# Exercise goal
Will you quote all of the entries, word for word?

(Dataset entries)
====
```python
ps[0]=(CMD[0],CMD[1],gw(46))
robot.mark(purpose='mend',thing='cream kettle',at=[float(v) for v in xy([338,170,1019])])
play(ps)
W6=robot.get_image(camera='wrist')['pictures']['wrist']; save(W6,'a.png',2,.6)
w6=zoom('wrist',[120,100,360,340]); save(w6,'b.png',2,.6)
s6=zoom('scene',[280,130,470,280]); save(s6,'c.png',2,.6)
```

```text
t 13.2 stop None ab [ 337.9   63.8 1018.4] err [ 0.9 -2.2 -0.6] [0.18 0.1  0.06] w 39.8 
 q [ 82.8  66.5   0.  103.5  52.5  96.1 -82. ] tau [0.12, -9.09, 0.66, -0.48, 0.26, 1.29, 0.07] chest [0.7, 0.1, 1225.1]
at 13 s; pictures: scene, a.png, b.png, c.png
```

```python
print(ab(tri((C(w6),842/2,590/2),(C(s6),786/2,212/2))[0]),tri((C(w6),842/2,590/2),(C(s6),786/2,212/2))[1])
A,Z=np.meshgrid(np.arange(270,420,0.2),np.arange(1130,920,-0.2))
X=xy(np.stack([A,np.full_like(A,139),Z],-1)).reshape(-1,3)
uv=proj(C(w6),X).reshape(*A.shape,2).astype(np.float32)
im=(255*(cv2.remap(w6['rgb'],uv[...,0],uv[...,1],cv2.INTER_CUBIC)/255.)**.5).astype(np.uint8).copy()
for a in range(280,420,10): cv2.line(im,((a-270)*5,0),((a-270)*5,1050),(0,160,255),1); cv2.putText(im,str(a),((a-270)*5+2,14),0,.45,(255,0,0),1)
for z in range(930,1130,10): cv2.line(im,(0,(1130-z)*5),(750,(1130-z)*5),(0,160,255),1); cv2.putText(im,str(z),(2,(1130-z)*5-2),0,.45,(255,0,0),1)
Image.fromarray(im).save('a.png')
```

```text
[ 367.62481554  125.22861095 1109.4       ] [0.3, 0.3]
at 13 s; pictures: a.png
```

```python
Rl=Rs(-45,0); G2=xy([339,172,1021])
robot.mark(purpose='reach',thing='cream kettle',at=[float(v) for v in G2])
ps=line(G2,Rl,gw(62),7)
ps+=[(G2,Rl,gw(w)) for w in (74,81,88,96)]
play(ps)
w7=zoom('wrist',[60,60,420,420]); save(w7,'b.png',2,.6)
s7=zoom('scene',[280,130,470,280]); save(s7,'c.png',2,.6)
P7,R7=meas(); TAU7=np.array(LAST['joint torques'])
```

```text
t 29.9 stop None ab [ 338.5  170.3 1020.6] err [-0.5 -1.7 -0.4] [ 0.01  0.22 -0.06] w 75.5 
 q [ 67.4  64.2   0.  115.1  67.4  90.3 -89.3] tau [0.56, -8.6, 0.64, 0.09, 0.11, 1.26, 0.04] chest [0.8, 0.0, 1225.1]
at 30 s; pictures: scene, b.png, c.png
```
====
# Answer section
```python
ps[0]=(CMD[0],CMD[1],gw(46))
robot.mark(purpose='mend',thing='cream kettle',at=[float(v) for v in xy([338,170,1019])])
play(ps)
W6=robot.get_image(camera='wrist')['pictures']['wrist']; save(W6,'a.png',2,.6)
w6=zoom('wrist',[120,100,360,340]); save(w6,'b.png',2,.6)
s6=zoom('scene',[280,130,470,280]); save(s6,'c.png',2,.6)
```

```text
t 13.2 stop None ab [ 337.9   63.8 1018.4] err [ 0.9 -2.2 -0.6] [0.18 0.1  0.06] w 39.8 
 q [ 82.8  66.5   0.  103.5  52.5  96.1 -82. ] tau [0.12, -9.09, 0.66, -0.48, 0.26, 1.29, 0.07] chest [0.7, 0.1, 1225.1]
at 13 s; pictures: scene, a.png, b.png, c.png
```

```python
print(ab(tri((C(w6),842/2,590/2),(C(s6),786/2,212/2))[0]),tri((C(w6),842/2,590/2),(C(s6),786/2,212/2))[1])
A,Z=np.meshgrid(np.arange(270,420,0.2),np.arange(1130,920,-0.2))
X=xy(np.stack([A,np.full_like(A,139),Z],-1)).reshape(-1,3)
uv=proj(C(w6),X).reshape(*A.shape,2).astype(np.float32)
im=(255*(cv2.remap(w6['rgb'],uv[...,0],uv[...,1],cv2.INTER_CUBIC)/255.)**.5).astype(np.uint8).copy()
for a in range(280,420,10): cv2.line(im,((a-270)*5,0),((a-270)*5,1050),(0,160,255),1); cv2.putText(im,str(a),((a-270)*5+2,14),0,.45,(255,0,0),1)
for z in range(930,1130,10): cv2.line(im,(0,(1130-z)*5),(750,(1130-z)*5),(0,160,255),1); cv2.putText(im,str(z),(2,(1130-z)*5-2),0,.45,(255,0,0),1)
Image.fromarray(im).save('a.png')
```

```text
[ 367.62481554  125.22861095 1109.4       ] [0.3, 0.3]
at 13 s; pictures: a.png
```

```python
Rl=Rs(-45,0); G2=xy([339,172,1021])
robot.mark(purpose='reach',thing='cream kettle',at=[float(v) for v in G2])
ps=line(G2,Rl,gw(62),7)
ps+=[(G2,Rl,gw(w)) for w in (74,81,88,96)]
play(ps)
w7=zoom('wrist',[60,60,420,420]); save(w7,'b.png',2,.6)
s7=zoom('scene',[280,130,470,280]); save(s7,'c.png',2,.6)
P7,R7=meas(); TAU7=np.array(LAST['joint torques'])
```

```text
t 29.9 stop None ab [ 338.5  170.3 1020.6] err [-0.5 -1.7 -0.4] [ 0.01  0.22 -0.06] w 75.5 
 q [ 67.4  64.2   0.  115.1  67.4  90.3 -89.3] tau [0.56, -8.6, 0.64, 0.09, 0.11, 1.26, 0.04] chest [0.8, 0.0, 1225.1]
at 30 s; pictures: scene, b.png, c.png
```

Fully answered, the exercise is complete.